Château Pesquié, which sits northeast of Avignon within France’s Rhône Valley, looks and feels like a place that has produced fine wines for ages.
Lined by centuries-old, leafy plane trees, the drive up to the estate leads to a noble, 18th-century stone farmhouse surrounded by gurgling garden fountains fed by natural underground springs. Behind the house begin the manicured old Grenache vines.
About 250 acres of organic vineyards spread over the foothills of Mont Ventoux, known as the “Giant of Provence,” its landmark, wind-whipped, white limestone peak reaching to more than 6,200 feet.
How could they not make great wines here?
Indeed, Pesquié has received more than a dozen 90-plus-point scores for its Syrah- and Grenache-based reds and Roussanne-Clairette whites. Fresh, exuberant and fruit-driven, these are some of the best examples of today’s Ventoux AOC bottlings.
Yet Ventoux wines remain generally obscure—the poorer cousins of the prestigious Southern Rhône family. “Ventoux was seen as a cheap value wine that you served a little chilled, and that didn’t have much ambition,” says Frédéric Chaudière, 38, who has run Pesquié since the mid-2000s with his enologist brother, Alexandre.
Nowadays, the sleepy appellation is waking up. Though more than a dozen local cooperatives still lead Ventoux wine production, the number of independent producers here has ballooned to more than 100, with several—Pesquié among them—leading the push for higher quality.

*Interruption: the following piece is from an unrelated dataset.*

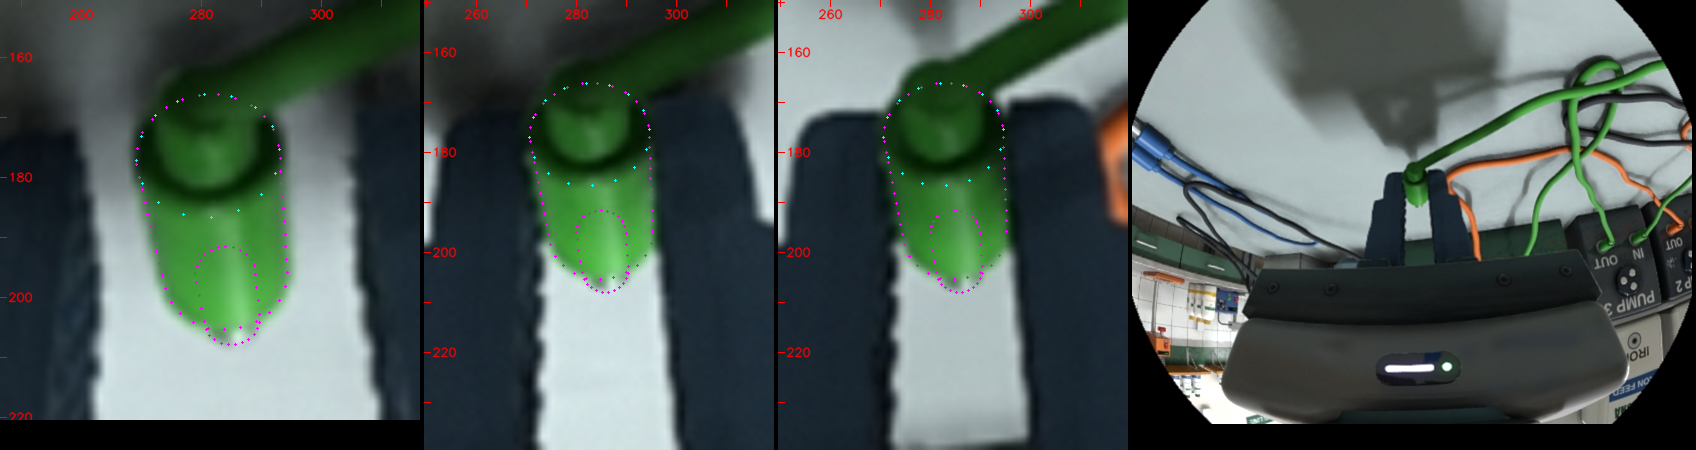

On the east side of the Rhône Valley, sprawling southward from around the tiny Gigondas and Vacqueyras appellations, Ventoux’s more than 14,000 acres of vineyards benefit from higher elevations, cleansing breezes, a blazing southern sun and cool summer evenings.

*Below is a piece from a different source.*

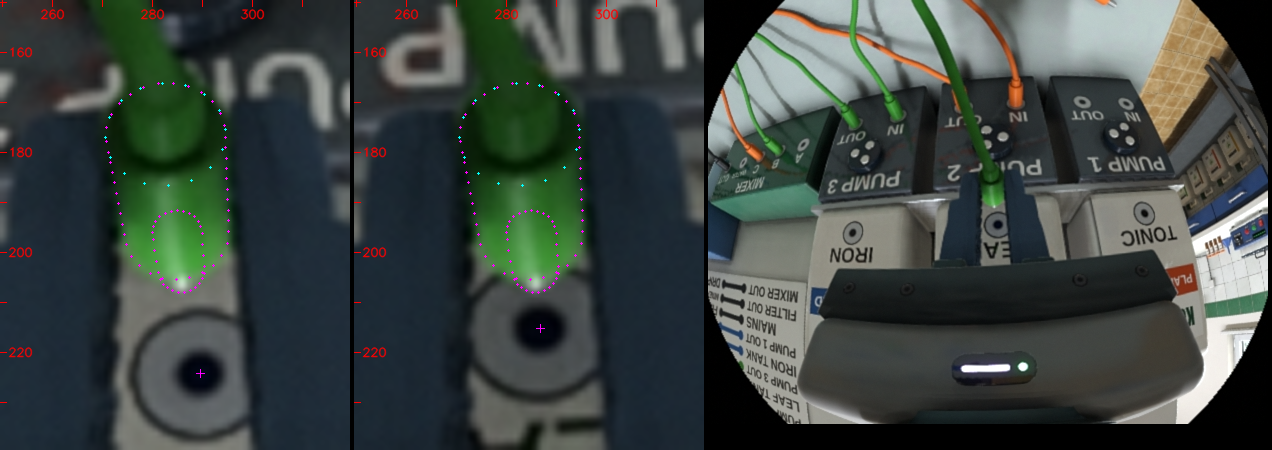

“Ventoux is the lowest part of the Alps, so we are in between a Mediterranean climate and an Alpine climate,” explains Chaudière. “I like to think of it as a link between the Southern Rhône and Northern Rhône.”
The appellation has a perfect formula for an exciting wine scene: a crazy mix of soils—from blue marl to red iron-rich clay to snow-white limestone—and affordable prices for vineyards, at about $12,000 an acre. Syrah and Grenache thrive here, along with Cinsault, Mourvèdre and Carignan—used for both red and rosé blends—with a handful of other red varieties playing supporting roles. The whites are dominated by Bourboulenc, Clairette, Grenache Blanc and Roussanne, with smaller quantities of Marsanne, Vermentino and Viognier.
“When you look at the geology and the different soils, the different elevations, the grapes and expositions, the toolbox is infinite,” adds Chaudière, who is also vice president of AOC Ventoux.
Illustrating that point, on a summer afternoon, Chaudière drives to a pair of parcels, sitting on slopes at about 1,300 feet, that produce grapes for the estate’s top red cuvée, Artemia. (The 2016 vintage, at $40, scored 90 points.)
On one parcel, Grenache grows in lighter colored soils with large pieces of broken limestone; on the adjacent parcel is Syrah in dark-brown, pebbly, alluvial soils.
“The truth is we don’t know how it works,” Chaudière says, “but this plot produces Syrah like no other we have.”
Like Ventoux, Pesquié is a work in progress. The Chaudière brothers are still learning and evolving.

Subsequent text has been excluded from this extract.